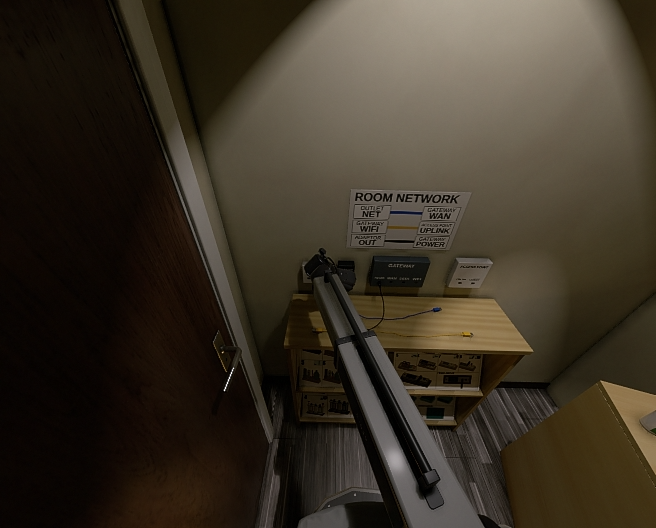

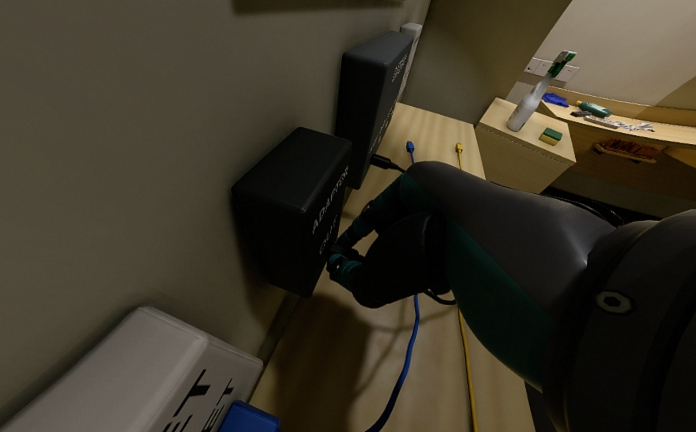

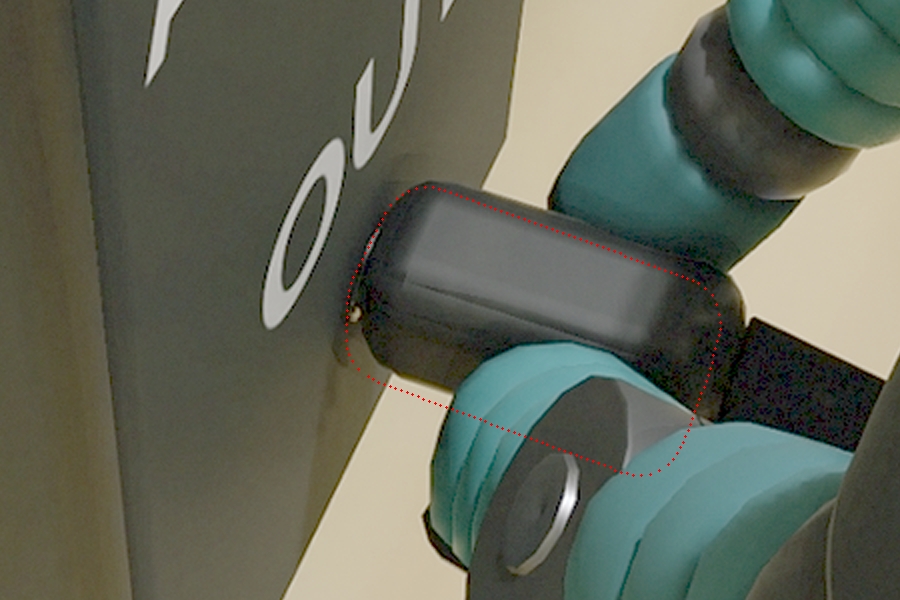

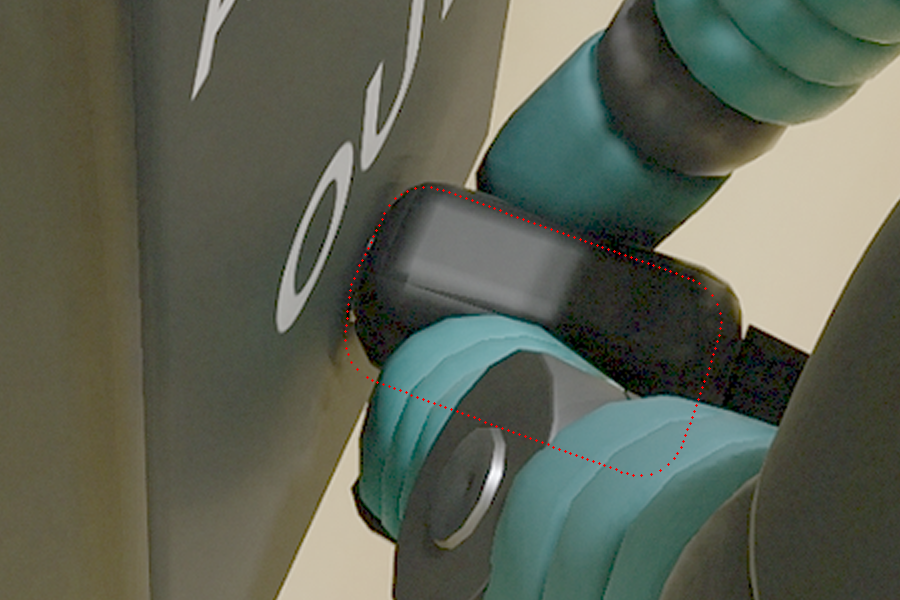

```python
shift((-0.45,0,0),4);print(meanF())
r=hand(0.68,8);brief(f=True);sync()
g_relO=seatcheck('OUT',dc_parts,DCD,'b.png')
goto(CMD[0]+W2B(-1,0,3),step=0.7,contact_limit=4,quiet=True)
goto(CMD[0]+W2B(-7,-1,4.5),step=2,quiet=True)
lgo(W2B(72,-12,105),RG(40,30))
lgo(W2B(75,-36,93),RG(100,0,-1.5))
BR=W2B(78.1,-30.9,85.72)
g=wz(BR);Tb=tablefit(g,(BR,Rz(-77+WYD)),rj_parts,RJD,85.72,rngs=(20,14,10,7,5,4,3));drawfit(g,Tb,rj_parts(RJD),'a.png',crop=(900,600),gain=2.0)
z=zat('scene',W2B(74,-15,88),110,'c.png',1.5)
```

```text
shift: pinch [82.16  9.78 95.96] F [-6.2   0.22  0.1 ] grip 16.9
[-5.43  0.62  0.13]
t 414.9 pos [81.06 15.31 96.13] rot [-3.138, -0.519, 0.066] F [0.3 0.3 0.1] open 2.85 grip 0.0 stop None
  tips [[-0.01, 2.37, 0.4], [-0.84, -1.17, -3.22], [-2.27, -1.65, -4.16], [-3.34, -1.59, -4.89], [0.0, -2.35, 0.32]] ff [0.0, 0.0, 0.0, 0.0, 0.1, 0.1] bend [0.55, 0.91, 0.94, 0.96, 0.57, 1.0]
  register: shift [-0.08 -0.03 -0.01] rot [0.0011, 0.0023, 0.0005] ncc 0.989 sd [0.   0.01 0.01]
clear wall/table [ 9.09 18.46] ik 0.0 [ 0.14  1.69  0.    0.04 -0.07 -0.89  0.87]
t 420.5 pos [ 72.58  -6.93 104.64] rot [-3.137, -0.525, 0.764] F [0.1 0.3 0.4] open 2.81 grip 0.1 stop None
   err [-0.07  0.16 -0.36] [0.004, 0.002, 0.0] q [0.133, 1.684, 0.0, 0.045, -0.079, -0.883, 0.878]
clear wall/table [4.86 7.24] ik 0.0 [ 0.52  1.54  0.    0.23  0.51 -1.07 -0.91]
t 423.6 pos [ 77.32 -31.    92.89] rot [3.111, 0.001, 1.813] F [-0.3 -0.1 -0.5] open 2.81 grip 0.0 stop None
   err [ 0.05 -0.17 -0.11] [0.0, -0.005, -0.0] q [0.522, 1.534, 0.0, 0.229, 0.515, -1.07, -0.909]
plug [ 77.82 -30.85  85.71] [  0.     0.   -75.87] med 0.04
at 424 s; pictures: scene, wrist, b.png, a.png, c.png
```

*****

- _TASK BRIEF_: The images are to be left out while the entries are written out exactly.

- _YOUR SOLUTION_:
```python
shift((-0.45,0,0),4);print(meanF())
r=hand(0.68,8);brief(f=True);sync()
g_relO=seatcheck('OUT',dc_parts,DCD,'b.png')
goto(CMD[0]+W2B(-1,0,3),step=0.7,contact_limit=4,quiet=True)
goto(CMD[0]+W2B(-7,-1,4.5),step=2,quiet=True)
lgo(W2B(72,-12,105),RG(40,30))
lgo(W2B(75,-36,93),RG(100,0,-1.5))
BR=W2B(78.1,-30.9,85.72)
g=wz(BR);Tb=tablefit(g,(BR,Rz(-77+WYD)),rj_parts,RJD,85.72,rngs=(20,14,10,7,5,4,3));drawfit(g,Tb,rj_parts(RJD),'a.png',crop=(900,600),gain=2.0)
z=zat('scene',W2B(74,-15,88),110,'c.png',1.5)
```

```text
shift: pinch [82.16  9.78 95.96] F [-6.2   0.22  0.1 ] grip 16.9
[-5.43  0.62  0.13]
t 414.9 pos [81.06 15.31 96.13] rot [-3.138, -0.519, 0.066] F [0.3 0.3 0.1] open 2.85 grip 0.0 stop None
  tips [[-0.01, 2.37, 0.4], [-0.84, -1.17, -3.22], [-2.27, -1.65, -4.16], [-3.34, -1.59, -4.89], [0.0, -2.35, 0.32]] ff [0.0, 0.0, 0.0, 0.0, 0.1, 0.1] bend [0.55, 0.91, 0.94, 0.96, 0.57, 1.0]
  register: shift [-0.08 -0.03 -0.01] rot [0.0011, 0.0023, 0.0005] ncc 0.989 sd [0.   0.01 0.01]
clear wall/table [ 9.09 18.46] ik 0.0 [ 0.14  1.69  0.    0.04 -0.07 -0.89  0.87]
t 420.5 pos [ 72.58  -6.93 104.64] rot [-3.137, -0.525, 0.764] F [0.1 0.3 0.4] open 2.81 grip 0.1 stop None
   err [-0.07  0.16 -0.36] [0.004, 0.002, 0.0] q [0.133, 1.684, 0.0, 0.045, -0.079, -0.883, 0.878]
clear wall/table [4.86 7.24] ik 0.0 [ 0.52  1.54  0.    0.23  0.51 -1.07 -0.91]
t 423.6 pos [ 77.32 -31.    92.89] rot [3.111, 0.001, 1.813] F [-0.3 -0.1 -0.5] open 2.81 grip 0.0 stop None
   err [ 0.05 -0.17 -0.11] [0.0, -0.005, -0.0] q [0.522, 1.534, 0.0, 0.229, 0.515, -1.07, -0.909]
plug [ 77.82 -30.85  85.71] [  0.     0.   -75.87] med 0.04
at 424 s; pictures: scene, wrist, b.png, a.png, c.png
```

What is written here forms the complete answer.